В конверте лежала десятка. Горшенин закрыл его, собираясь догнать и вернуть, и тут же вспомнил, что в доме нет денег. Его акварели, такие для него дорогие, для других ничего не стоят. Даже не глядят на них и не видят. А он уклоняется от заработков, от писания объявлений, плакатов, ничего не приносит в дом. Все деньги идут от жены, небогатые актерские деньги. Сегодня явятся гости, даже не на что их угостить, и эта десятка, которую он непременно вернет, сегодня как нельзя кстати. И, мучаясь, раздражаясь, теряя внутреннее равновесие, подумал: «Затем и понадобился художник, чтобы могильную оградку покрасить?»
Но вновь одолел свою слабость. И пока уходило солнце, подымаясь вверх по стене, к старинной фонарной меди и надписи «Св. Николай», завершил акварель. Смотрел, утомленный, как в сумерках драгоценно сверкает картина и двое сидят за столом, боясь шевельнуться от счастья.
Вечеринка кончалась гамом, хмельными шутками. Артист Слепков, вывернув шубу, дыбом подняв воротник, ревел медведем. Артистка Гречишкина, сдернув с себя поясок, повязала ему на шею:
— Пойдем, Миша, пойдем! Здесь больше не подают! Здесь нас не любят! Ко другому двору, ко другому!
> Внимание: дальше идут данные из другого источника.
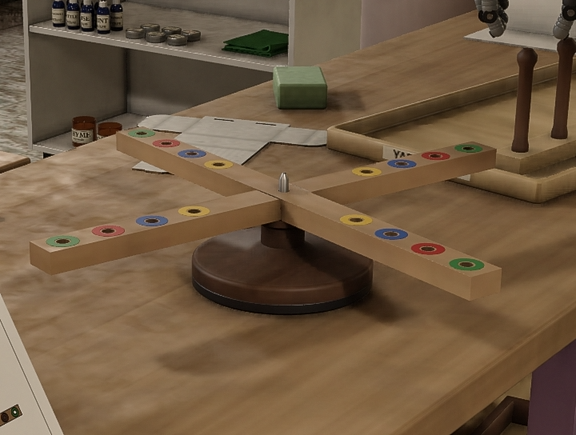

Вываливались на холод. На улице под туманными фонарями слышался посвист и смех. Горшенин их провожал, помогал одеваться.
Иные еще сидели за столом, но уже не касались рюмок. Жена Горшенина Маша улыбалась устало, скинув туфли, устроилась на кушетке. И во всем улетающем гаме, в чадном, непрозрачном воздухе сверкала на подрамнике приколотая акварель, венец его дневных, ненапрасных усилий, и рядом — пустой, неначатый лист, словно белая открытая дверь в другое пространство и время.
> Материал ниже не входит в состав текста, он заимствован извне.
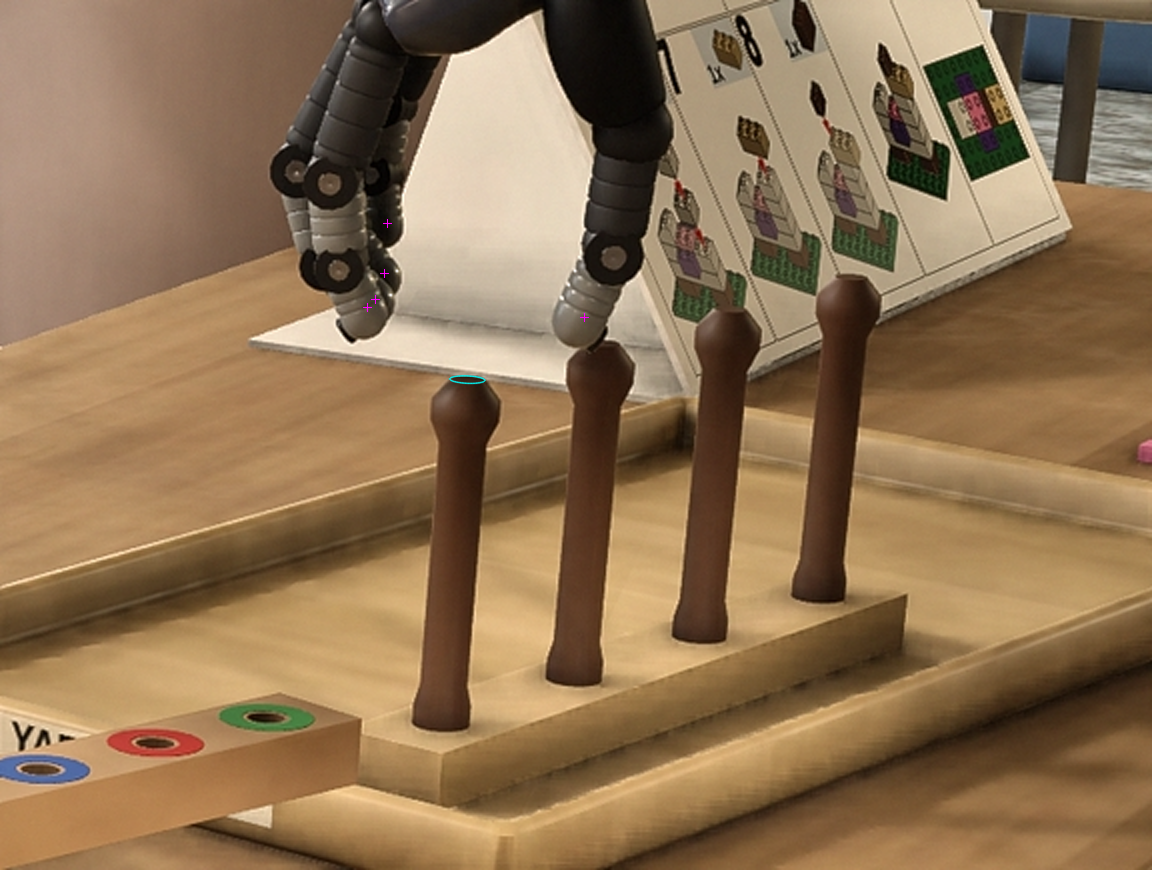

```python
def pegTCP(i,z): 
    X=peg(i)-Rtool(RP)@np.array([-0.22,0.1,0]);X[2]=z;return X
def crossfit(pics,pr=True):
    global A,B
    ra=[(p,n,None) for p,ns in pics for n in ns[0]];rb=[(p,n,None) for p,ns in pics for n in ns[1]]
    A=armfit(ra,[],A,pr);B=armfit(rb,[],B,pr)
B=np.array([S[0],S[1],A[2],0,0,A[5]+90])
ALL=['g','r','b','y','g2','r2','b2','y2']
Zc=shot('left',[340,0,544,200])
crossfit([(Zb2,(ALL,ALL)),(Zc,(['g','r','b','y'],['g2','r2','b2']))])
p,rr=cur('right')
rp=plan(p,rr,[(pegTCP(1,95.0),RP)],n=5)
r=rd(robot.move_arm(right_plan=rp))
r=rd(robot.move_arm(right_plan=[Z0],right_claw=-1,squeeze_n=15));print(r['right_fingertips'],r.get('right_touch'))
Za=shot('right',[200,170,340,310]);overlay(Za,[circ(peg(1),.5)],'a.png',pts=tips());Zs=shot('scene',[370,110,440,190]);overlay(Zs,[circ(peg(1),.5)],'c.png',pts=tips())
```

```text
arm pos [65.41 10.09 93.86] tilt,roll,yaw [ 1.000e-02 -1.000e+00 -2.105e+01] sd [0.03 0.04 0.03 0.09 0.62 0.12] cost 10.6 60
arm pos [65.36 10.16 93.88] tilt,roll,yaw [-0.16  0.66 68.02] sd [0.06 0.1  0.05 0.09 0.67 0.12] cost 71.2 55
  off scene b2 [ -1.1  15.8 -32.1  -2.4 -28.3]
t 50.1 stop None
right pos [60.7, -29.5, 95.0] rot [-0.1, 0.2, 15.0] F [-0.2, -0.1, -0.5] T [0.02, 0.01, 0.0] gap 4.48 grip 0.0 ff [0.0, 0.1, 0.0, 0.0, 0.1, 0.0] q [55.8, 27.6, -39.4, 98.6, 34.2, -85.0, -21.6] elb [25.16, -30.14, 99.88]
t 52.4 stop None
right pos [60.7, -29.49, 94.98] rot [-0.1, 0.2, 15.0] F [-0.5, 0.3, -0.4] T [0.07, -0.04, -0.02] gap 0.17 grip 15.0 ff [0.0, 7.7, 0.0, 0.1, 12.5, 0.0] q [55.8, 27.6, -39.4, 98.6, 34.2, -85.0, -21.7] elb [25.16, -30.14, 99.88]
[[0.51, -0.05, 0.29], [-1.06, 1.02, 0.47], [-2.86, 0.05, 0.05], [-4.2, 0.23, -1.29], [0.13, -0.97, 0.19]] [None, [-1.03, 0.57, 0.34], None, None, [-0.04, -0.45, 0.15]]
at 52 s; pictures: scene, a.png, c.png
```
— Горшеня! Алеша! Воззрился! Все свою дролю рисуешь. А что, хороша, хороша! Маша, а ну расскажи, как ты его к себе присушила? Словом, травой или каким другим колдовством?
Городков, литератор, счастливо смеялся, ласково манил Горшенина, приглашая в застолье.
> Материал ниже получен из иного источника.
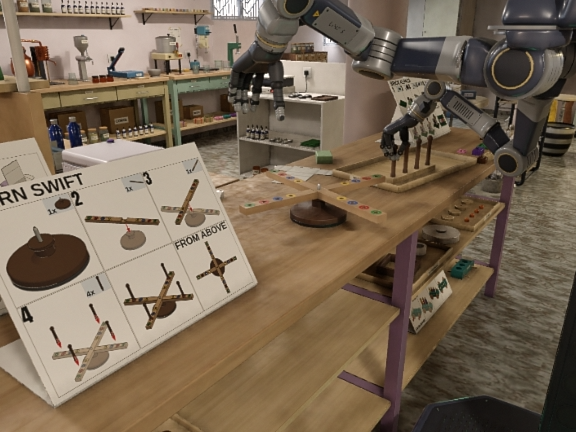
— Ты давай нас всех нарисуй! — Голубовский, директор музея, встряхивал гривой, расправляя бант на груди. — Сейчас же садись и рисуй! Для потомства! Как веселились предки.
— Знаешь, так это, бегло, угольком, угольком! Набросай! «Лучшие люди Николо-Ядринска», — Творогов, режиссер театра, вычерчивал пальцем фигуры. — Ну садись, Алеша, немного хлебни!
Горшенин пригубил рюмку, провел рукой по плечу Городкова.
— Алеша, иди сюда! — позвала жена. — Слепков так орал, что оглохла. Вот он так же роли ведет своих купцов, генералов. На рыке, на рыке! Не люблю!.. Алеша, ну иди же…
Горшенин сел на кушетку, накрыв ладонью кончики ее ног, чувствуя сквозь чулки теплое шевеление пальцев. И она благодарно, устало улыбнулась ему. Он вдруг заметил на ее руке свежую царапину, перехваченную платком.
— Это что? Где порезалась?
— А так, пустяки, зацепилась!
Друзья за столом гомонили, перебивая друг друга. И Горшенин опять испытал к ним любовное бережение, нежность. Обнял их всех и бережно отнес к белому пустому листу. Следил, как пропадают они на бумаге. Их тени высыхают и блекнут, теряя свои очертания.
— Нет, но каков он, этот-то Пушкарев, генеральный! Генерал-губернатор, их превосходительство! Явился и первым делом — нате вам — переименовать! Быстро это у них с именами. Дескать, история вас забыла, а я вас вспомнил. Немытых, нечесаных, некрещеных. Ты будь Тишка, а ты будь Гришка!.. Навидались мы таких за три века. Из Москвы к нам в золоченых каретах, а обратно в Москву в сермяге, на простой телеге. И правильно: не ври, не воруй, не бесчесть добрых людей! А ловко я ему про Нефте-Пушкарск ввернул, аж весь передернулся! И про брюки вместо пальмовых листочков, хотя и не очень прилично. — Городков желчно и весело хохотал, вспоминая дневное выступление, свою победу над Пушкаревым. — Убегал, хвост дымился! Так ведь я говорю, Егор Данилыч?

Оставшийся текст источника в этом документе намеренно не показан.